Wow. "....where the mail was not owned by the Nazis...."

And the story that broke last week here on the east coast in the US, in the 21st century:
  • the USPS photographs the front and back of every piece of mail going through its facilities
  • the NSA tracks every e-mail sent by Americans
  • Schumer, Pelosi, Reid, Markey knew all along that the NSA was tracking all American phone calls
For me, it just seems so unreal. Under Richard Nixon I could have expected these revelations but under a liberal, progressive ... who wudda thought? I do think that moving from a community organizer to president of the United States, literally overnight, the president was a) in over his head; b) never imagined the power;  and, c) taken over by others and taken over by events, it was natural that the aphorism would be proved true: power corrupts, and absolute power corrupts absolutely.
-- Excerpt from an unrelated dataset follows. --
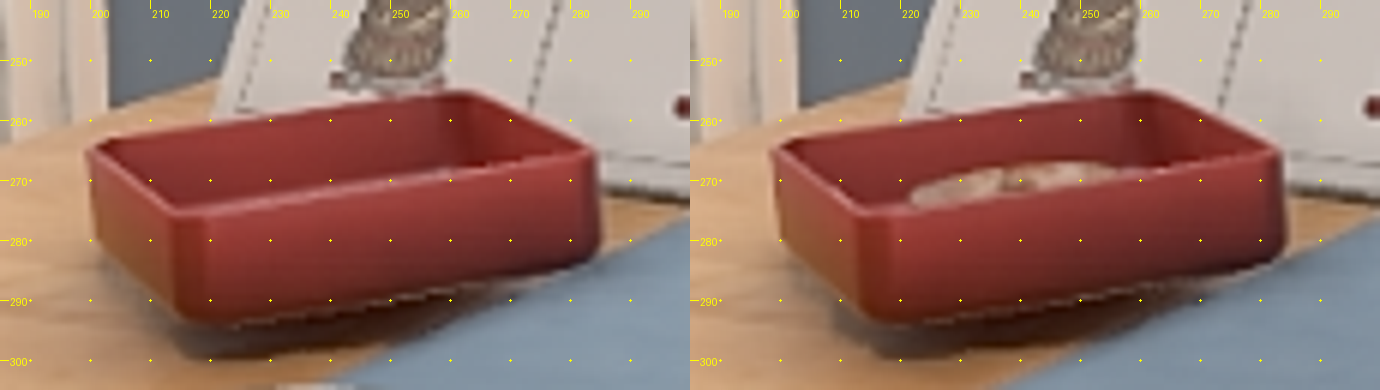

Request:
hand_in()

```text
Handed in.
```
We've all learned that what is printed in the media is but the tip of the iceberg of all that is really going on. Anyone who believes that the government is only tracking phone numbers and not listening in on conversations or reading e-mail is ... naive. Very naive.

Where is Hunter S. Thompson when we need him? At best we're getting bland reporting from reporters with no sense of rage. I wonder if The Rolling Stone Magazine will do an in-depth report of the revelations this past week? If the magazine ignores this story this month, I would not be surprised. Or what Vanity Fair will report? Both of these publications devoted a lot of space to abuse of power under Reagan and Bush, but anything those two did, pales in comparison to what is being revealed this week.

Back to 1933:
Hesienberg wrote to Bohr a month later from Zurich, where the mail was not owned by the Nazis, "Concerning the Nobel Prize, I have had a bad conscience regarding ...." -- p. 149, The Age of Entanglement: When Quantum Physics Was Reborn, Louisa Gilder, c. 2008.
At least one late-night comedian is talking about it; the others are avoiding the subject. Based on the front page of today's New York Times, the story is a non-issue. Their front-page story on the subject is crowded out by other mundane stories, and the story on snooping has a headline suggesting a "feel-good" analysis of how the US uses technology to mine data.